By Jacob Molyneux, senior editor
The template goes something like this: Start with a legitimate quality-of-life issue — like fitful sleep or shyness — that does not yet have its own prescription medication and is debilitating to a few people a lot of the time. Next, position the quality-of-life issue as a medical condition with symptoms so common it covers vast numbers of people who had previously not identified themselves as having a health problem, or who thought they were just experiencing an occasional and normal annoyance.
According to the rest of this article in the NY Times, the latest disorder about to enter our dictionary of accepted medical conditions is premature ejaculation (PE). Several companies are developing treatments in the form of pills or aerosol sprays. The net of nonspecific symptoms seems to have been cast fairly wide—a representative of one drug company is quoted as saying that one in three men have this condition.
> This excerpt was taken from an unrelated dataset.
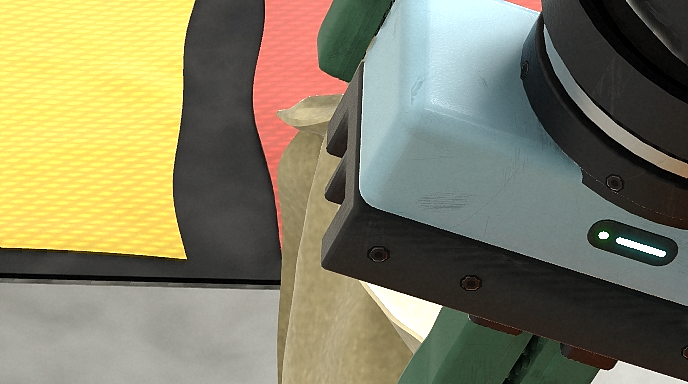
Celebrities may soon be confessing that the anxiety occasioned by PE has led to ruined marriages, depression, drug use, and even the use of prostitutes. The ironies of the media campaign to push the term PE into our medical lexicon are worth considering as our legislators debate health care reform provisions and the crisis of rising costs. Medical bankruptcy is on the rise. Many cannot afford medications they need for serious conditions like heart disease and diabetes.
It may be premature to suggest it, but it seems likely the pharmaceutical companies expect health care reform legislation to result in few new limitations on their ability to direct market their drugs to consumers, to create markets for conditions that formerly didn’t exist, and to create a whole body of ghostwritten literature that can be cited as evidence.